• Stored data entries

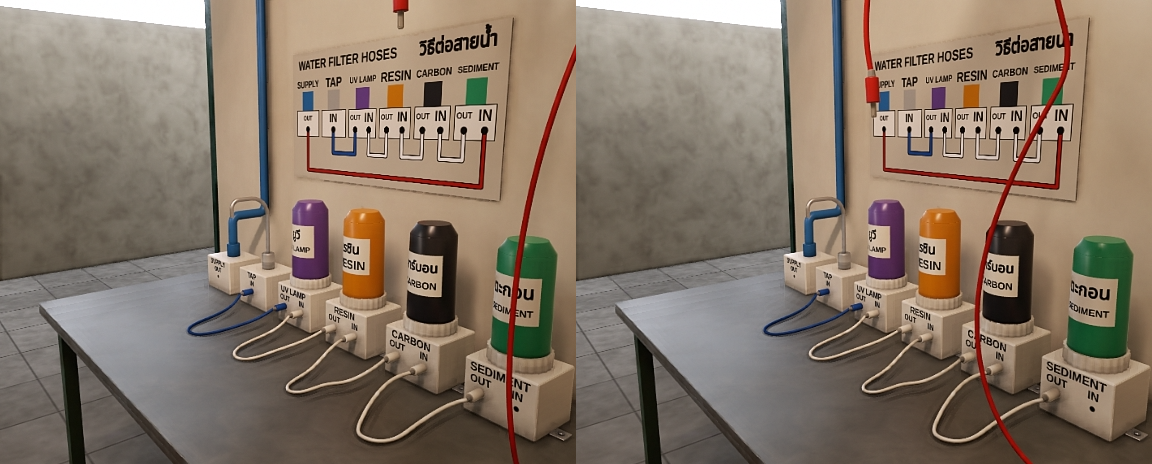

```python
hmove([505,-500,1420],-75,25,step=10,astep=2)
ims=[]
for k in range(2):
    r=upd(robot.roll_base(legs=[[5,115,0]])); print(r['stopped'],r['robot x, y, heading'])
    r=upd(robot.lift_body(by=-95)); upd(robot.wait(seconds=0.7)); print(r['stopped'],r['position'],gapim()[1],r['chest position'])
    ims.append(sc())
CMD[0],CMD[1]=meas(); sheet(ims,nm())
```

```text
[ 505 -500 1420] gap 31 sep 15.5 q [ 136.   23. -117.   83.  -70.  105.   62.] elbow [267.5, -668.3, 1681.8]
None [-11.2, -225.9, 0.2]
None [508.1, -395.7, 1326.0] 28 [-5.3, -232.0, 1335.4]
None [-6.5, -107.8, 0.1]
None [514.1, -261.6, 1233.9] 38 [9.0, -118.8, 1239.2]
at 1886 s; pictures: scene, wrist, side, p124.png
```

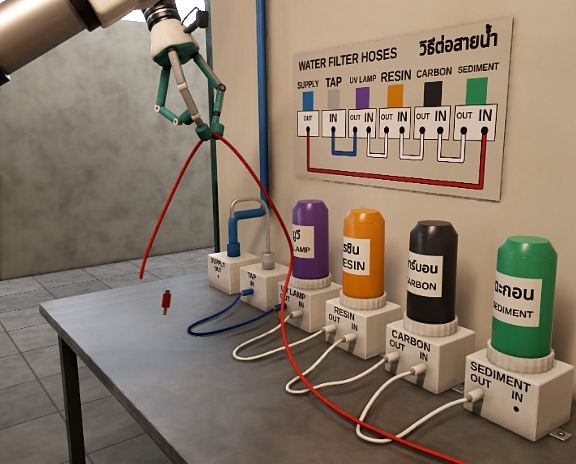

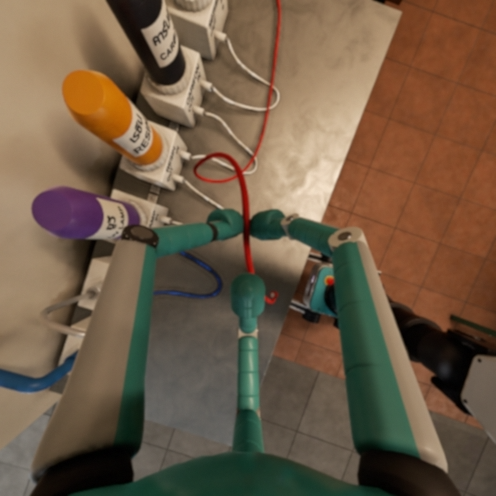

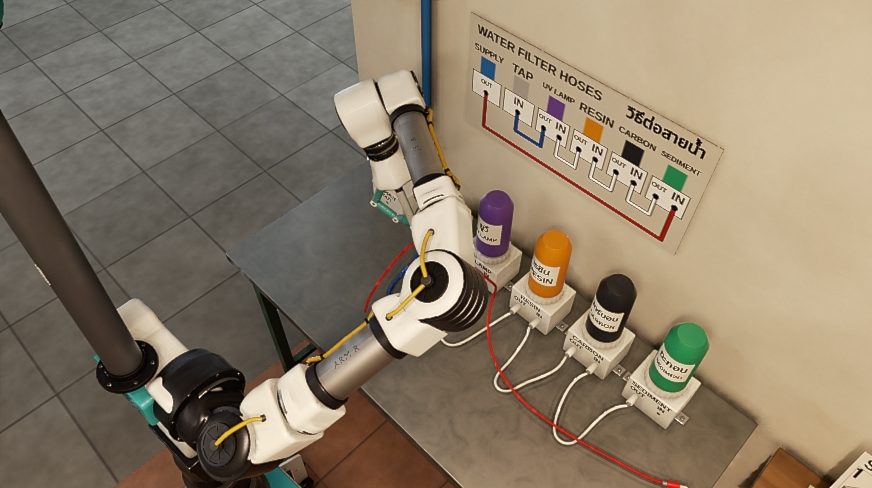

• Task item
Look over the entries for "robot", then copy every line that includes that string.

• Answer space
    r=upd(robot.roll_base(legs=[[5,115,0]])); print(r['stopped'],r['robot x, y, heading'])
    r=upd(robot.lift_body(by=-95)); upd(robot.wait(seconds=0.7)); print(r['stopped'],r['position'],gapim()[1],r['chest position'])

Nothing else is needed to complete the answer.